MONO第51回公演「御菓子司 亀屋権太楼」
作・演出 土田英生
出演 尾方宣久/奥村泰彦/金替康博/高橋明日香
    立川茜/土田英生/水沼健/渡辺啓太
観劇日 2024年3月9日(土曜日)午後2時開演
劇場 ザ・スズナリ
上演時間 2時間
料金 4800円

 ロビーでは、パンフレット、上演台本、手ぬぐいなどのグッズのほか、京都の和菓子屋さんに作っていただいたという劇中に登場する和菓子が販売されていた。
 購入しそびれてしまい、ちょっと残念に思っている。

 ネタバレありの感想は以下に。

 MONOの公式Webサイト内、直近の公演情報のページはこちら。

 舞台はモザイクのような背景と両脇に斜めに壁が設置されている。
 何というか漆喰風だ。
 そのモザイクのようになった壁から椅子やテーブルが出てきたり、ドアだったり、看板がくるりと回って出てきたり、何とも遊び心に満ちた舞台セットだ。
 基本は屋内だと思う。

 場面転換では、その舞台セットを役者さんたちがキビキビした動作かつ能面のような表情で息を合わせて動き整えて行く。
 ワンシチュエーションで場所が変わらない舞台を続けてきたMONOが場所が移動し、時も飛ぶ舞台を上演するに当たり、せっかくだからその場面転換や時の移り変わりをショーアップして意味あるものにしようと企んだのだな、という感じがする。

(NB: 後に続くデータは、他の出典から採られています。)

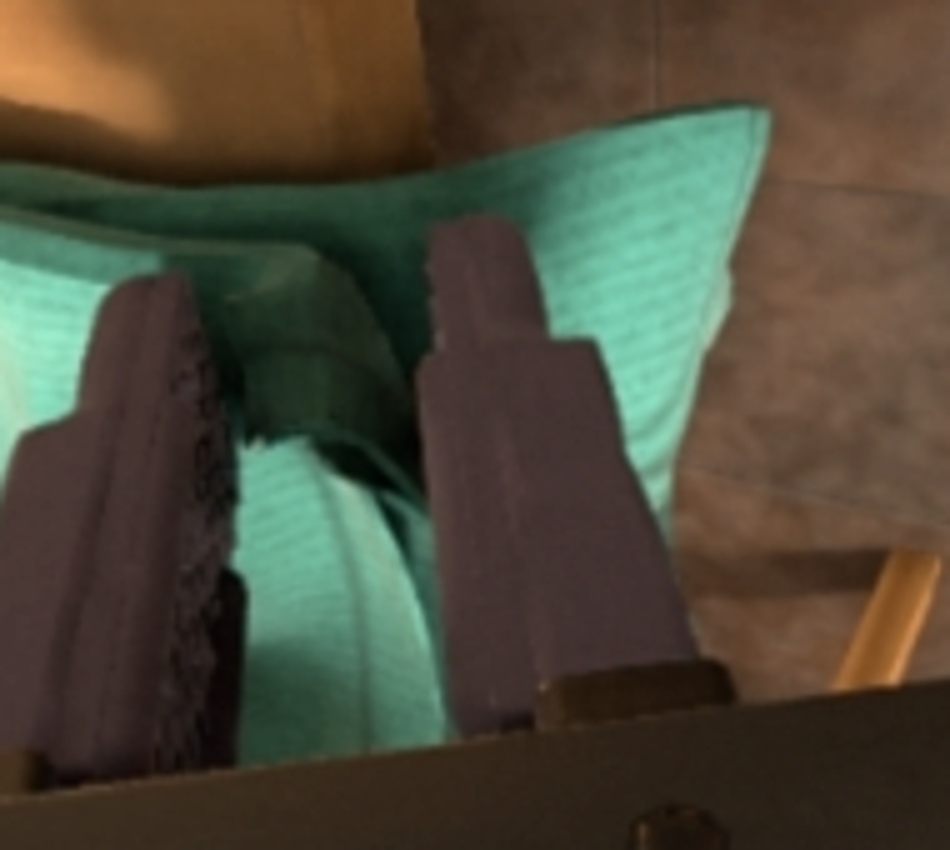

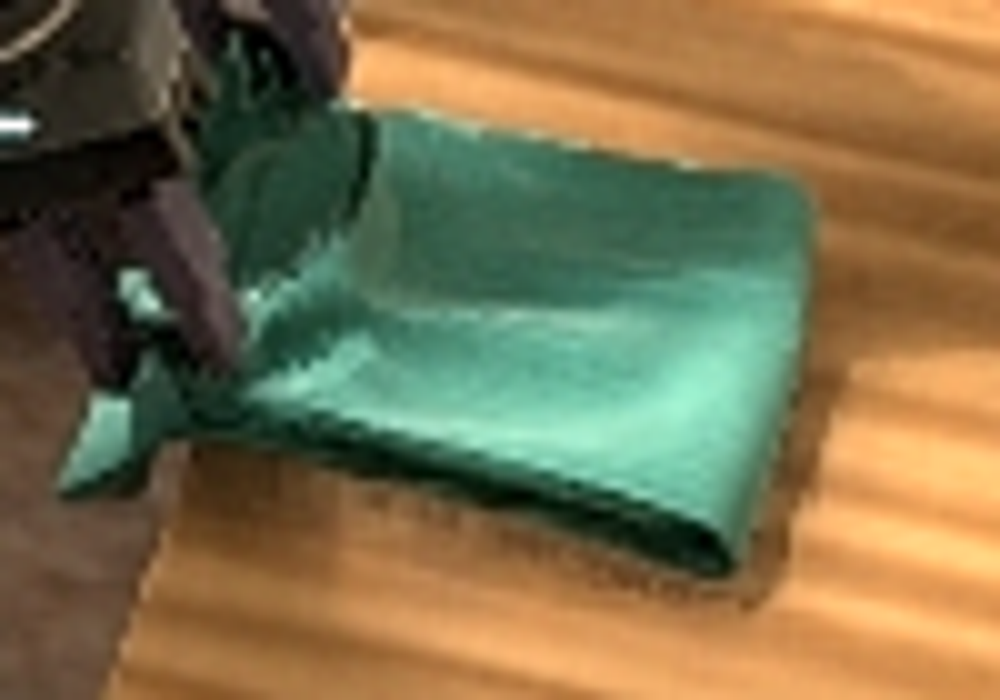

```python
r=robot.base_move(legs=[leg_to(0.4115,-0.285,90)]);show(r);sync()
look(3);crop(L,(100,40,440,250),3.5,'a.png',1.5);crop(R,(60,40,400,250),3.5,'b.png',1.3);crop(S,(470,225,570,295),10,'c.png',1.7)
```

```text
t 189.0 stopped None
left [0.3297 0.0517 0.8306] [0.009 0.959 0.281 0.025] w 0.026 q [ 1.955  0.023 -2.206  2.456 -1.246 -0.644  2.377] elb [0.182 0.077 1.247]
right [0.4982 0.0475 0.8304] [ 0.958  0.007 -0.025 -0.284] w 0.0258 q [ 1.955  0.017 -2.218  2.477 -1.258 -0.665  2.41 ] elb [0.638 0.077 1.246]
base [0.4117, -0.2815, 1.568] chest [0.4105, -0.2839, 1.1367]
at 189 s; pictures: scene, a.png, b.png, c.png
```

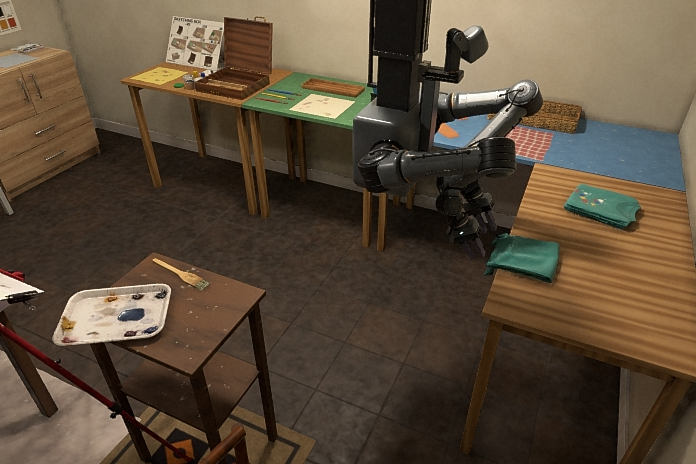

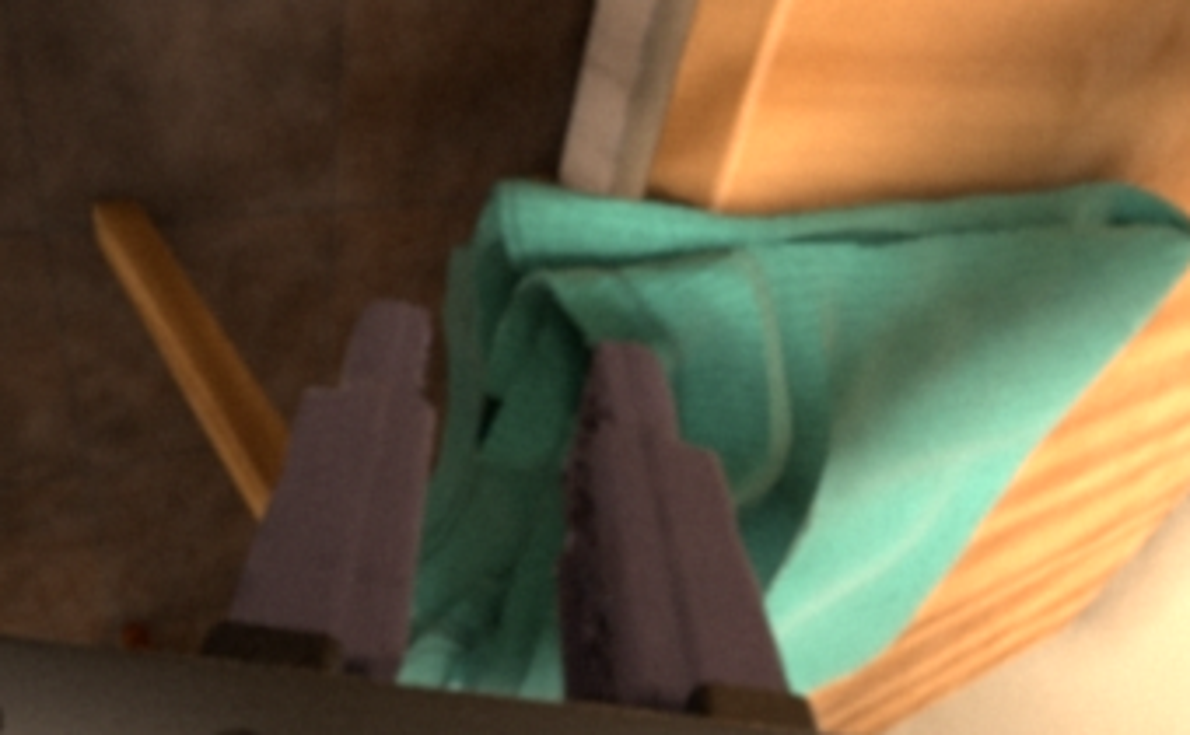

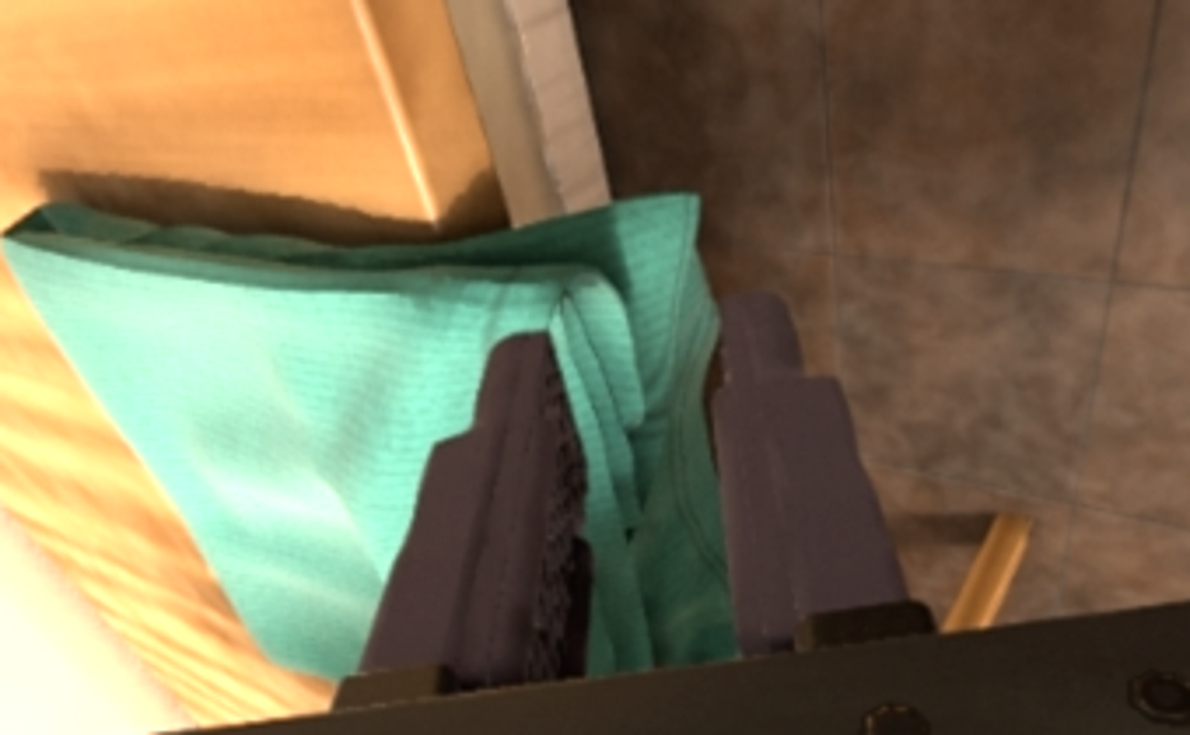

 時の経過は、舞台奥に「1年6ヶ月後」とか「さらに1年6ヶ月後」といった感じで表示される。
 「1年後」ではないのは、タイトルにもなっている「御菓子司 亀屋権太楼」の店の前に大きな梅の木があり、目白がやってきたり蝉が鳴いたりして季節を表したいからではないかと思う。
 逆に、時間の経過だけでなく季節の移り変わりも伝えたくて「梅の木がある」という設定になったのかも知れない。
 どちらにしても「梅の花が咲いた」という描写がないところは美学だよなと思う。

 「御菓子司 亀屋権太楼」が「江戸時代から続いてきた」という経歴詐称、亡くなった父親からの事業継承、兄弟のお互いへのコンプレックス、新業態のカフェと何十年も和菓子を作って来た「伝統」とのバランス、兄の店乗っ取り、「みつはら」地区出身である従業員達の葛藤、トルコ料理屋と偽装結婚、15年続けていたアルバイト社員の退職、経営不振から倒産まで、「1年6ヶ月後」が続いてもはや何年経ったか分からない、「町の和菓子屋さん」の歴史が語られて行く。
 濃い。

 この和菓子屋さんがどこにあるのかは示されない。でも多分和菓子屋であるところ日本で、かつ、いつもちょっと不思議な日本語を使う登場人物たちが今回はあまり癖のある言葉遣いをしていない。
 一人称が「わっち」であること以外は、特にそこに特徴を出そうとはしていないように聞こえる。
 舞台が割と現実の日本に近くて、時代も割と特定されていて、現実にそのまま起こっているような事件が舞台上でも起きるから、ファンタジー色を薄めにしているのかなと思う。

 劇団員がお一人産休育休を取得中ということで、いつもより一人少ない8人で物語が紡がれて行く。
 当て書きされ、それぞれ「いつもの」キャラクターを演じているのに、どの舞台でも「別人」がそこに現れてくるのが不思議だ。
 人のいい誰かや、理屈っぽい誰か、抜けてるっぽい誰かに、ちょっとひねくれている誰か、怪しいだれかに、気の強いお嬢さんたち、いい人っぽい若者達が役どころや組む相手によって、様々な「役」に枝分かれして行く感じがする。
 分かれた先には別人が立っていて、今そこにある世界の住人になっている。

 MONOが舞台に乗せる世界は、概ね、不穏な気がする。
 今回だって、「和菓子屋さん」と言えばほんわかしてそうに見せつつ、様々な問題が生じて浮き沈みが激しく、舞台の終わりでは「御菓子司 亀屋権太楼」は(恐らく倒産して)建物もなくなっていて、最後に残された梅の木も伐採されるところである。
 「御菓子司 亀屋権太楼」にいた人々が今どうしているかも語られることはない。

 ただ一人、アルバイト歴15年で辞めていった青年が45歳になり、解体業に就き、その梅の木の伐採に参加しようとしていることだけが示される。
 他の人たちはどうなった!
 舞台に向かって叫びたくなったけれど、もちろん答えはない。その語らなさ、さっぱりさも美学だなと思う。

 2時間ガッツリ集中した舞台だった。